Before: GIBBONS and ROGERS, Circuit Judges; BUNNING, District Judge.*
OPINION
ROGERS, Circuit Judge.
John Hooper appeals the dismissal of his diversity action against his longtime real estate partner, David Wolfe, and various individuals and entities affiliated with Mr. Wolfe, for failure to join an entity known as PPM III Partnership, LP. Mr. Hooper argues that because PPM III was not a necessary and indispensable party under Rule 19 of the Federal Rules of Civil Procedure, the district court erred in dismissing the complaint. Balancing the four factors to be considered in determining whether PPM III is an indispensable party under Rule 19(b), we reverse the district court's dismissal of Mr. Hooper's action for failure to join PPM III. Because the district court did not consider whether all of PPM III's constituent partners could be brought before the court, we remand the case with instructions to consider the feasibility of joining all of PPM III's remaining partners as defendants.
I.
John Hooper and David Wolfe had worked together in real estate since 1986. Mr. Hooper analyzed the value of commercial real estate and determined whether a given property should be purchased, while Mr. Wolfe arranged the financing for the projects. Mr. Wolfe is the sole shareholder of Public Properties Management, Inc. (PPM, Inc.), a Tennessee corporation. PPM, Inc. became the general partner of a number of Tennessee limited partnerships sharing similar names (PPM I Partnership LP, PPM III Partnership LP, PPM IV Partnership LP, PPM V Partnership LP and PPM VIII Partnership LP) associated with Mr. Wolfe's real estate dealings. Mr. Wolfe and PPM, Inc. employed Harold Smith, Dave Dogan, and Stephen Smith to assist Mr. Wolfe in his real estate dealings.

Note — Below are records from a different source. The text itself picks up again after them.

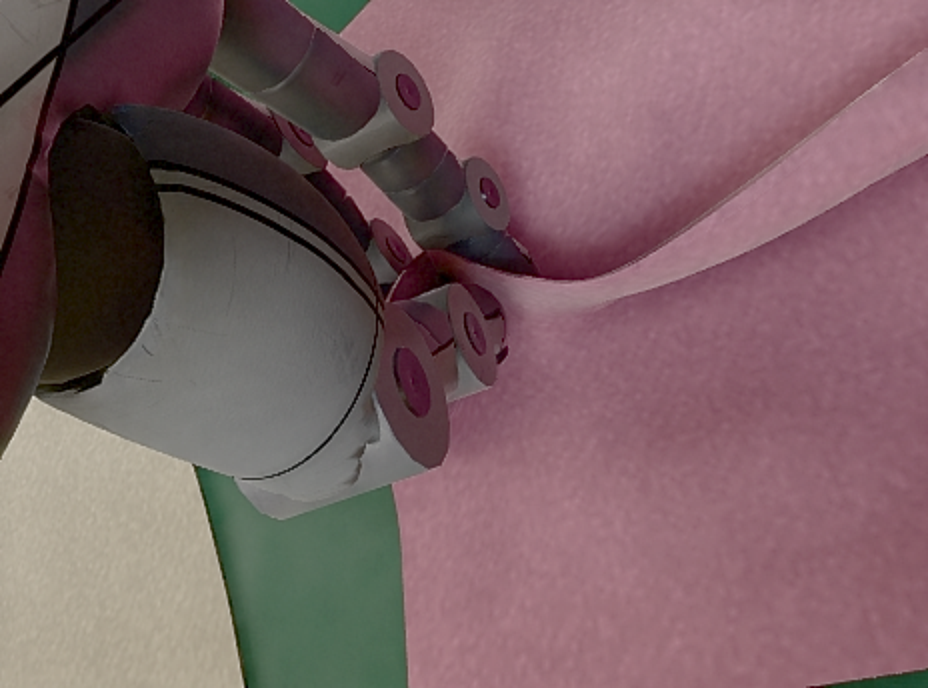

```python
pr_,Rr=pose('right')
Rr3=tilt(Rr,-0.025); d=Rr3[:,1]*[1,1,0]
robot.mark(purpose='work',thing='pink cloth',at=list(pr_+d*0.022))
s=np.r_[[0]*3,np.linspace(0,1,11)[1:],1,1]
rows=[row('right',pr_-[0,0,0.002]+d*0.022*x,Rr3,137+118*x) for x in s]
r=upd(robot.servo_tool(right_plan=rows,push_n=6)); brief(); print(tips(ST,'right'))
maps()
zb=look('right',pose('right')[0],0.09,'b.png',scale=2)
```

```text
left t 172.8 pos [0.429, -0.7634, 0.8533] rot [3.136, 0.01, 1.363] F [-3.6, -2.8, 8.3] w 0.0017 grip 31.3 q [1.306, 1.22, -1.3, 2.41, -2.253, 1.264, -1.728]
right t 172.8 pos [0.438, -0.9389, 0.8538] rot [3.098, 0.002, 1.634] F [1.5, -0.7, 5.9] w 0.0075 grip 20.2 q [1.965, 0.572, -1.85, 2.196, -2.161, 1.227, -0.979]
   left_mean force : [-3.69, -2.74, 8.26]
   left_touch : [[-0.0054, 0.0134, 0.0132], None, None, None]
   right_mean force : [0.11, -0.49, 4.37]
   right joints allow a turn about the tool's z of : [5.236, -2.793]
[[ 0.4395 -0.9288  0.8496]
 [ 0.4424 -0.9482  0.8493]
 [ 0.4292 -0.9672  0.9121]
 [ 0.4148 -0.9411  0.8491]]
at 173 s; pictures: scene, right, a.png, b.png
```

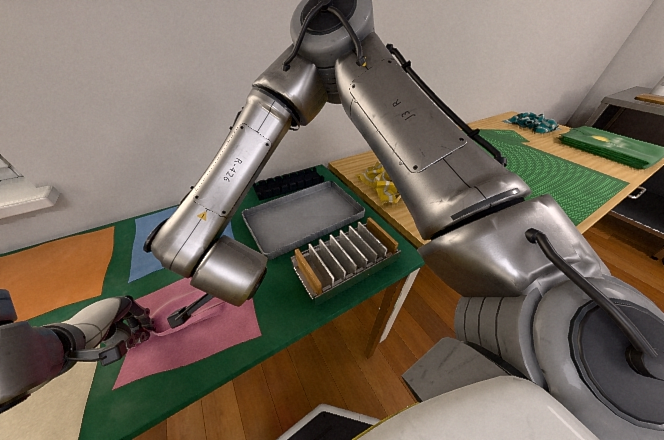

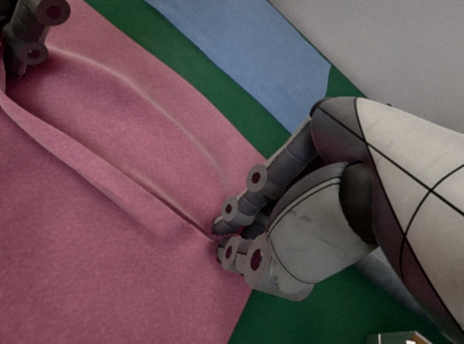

This dispute relates to dealings between Mr. Hooper and Mr. Wolfe over the purchase of property in Pico Rivera, California, in the mid-1990's. Mr. Hooper alleges that Mr. Wolfe agreed to obtain financing to purchase the Pico Rivera property if Mr. Hooper determined it should be purchased, and that the profits from the transaction would be split between the two men. Costs for obtaining the financing would be borne by Mr. Wolfe, while the costs of conducting the due diligence required to analyze the property would be borne by Mr. Hooper. However, this agreement was never implemented. Mr. Hooper completed the due diligence work with the assistance of Messrs. Kenneth and Michael Jones (the Joneses) and recommended that the property be purchased, but discovered that Mr. Wolfe had purchased the Pico Rivera property for himself through PPM III. Mr. Wolfe, it turns out, created PPM, Inc., which was made a general partner to PPM III, with Mr. Wolfe as the sole limited partner of PPM III. An associate of Mr. Wolfe, Dr. Lauren Reager, financed the transaction.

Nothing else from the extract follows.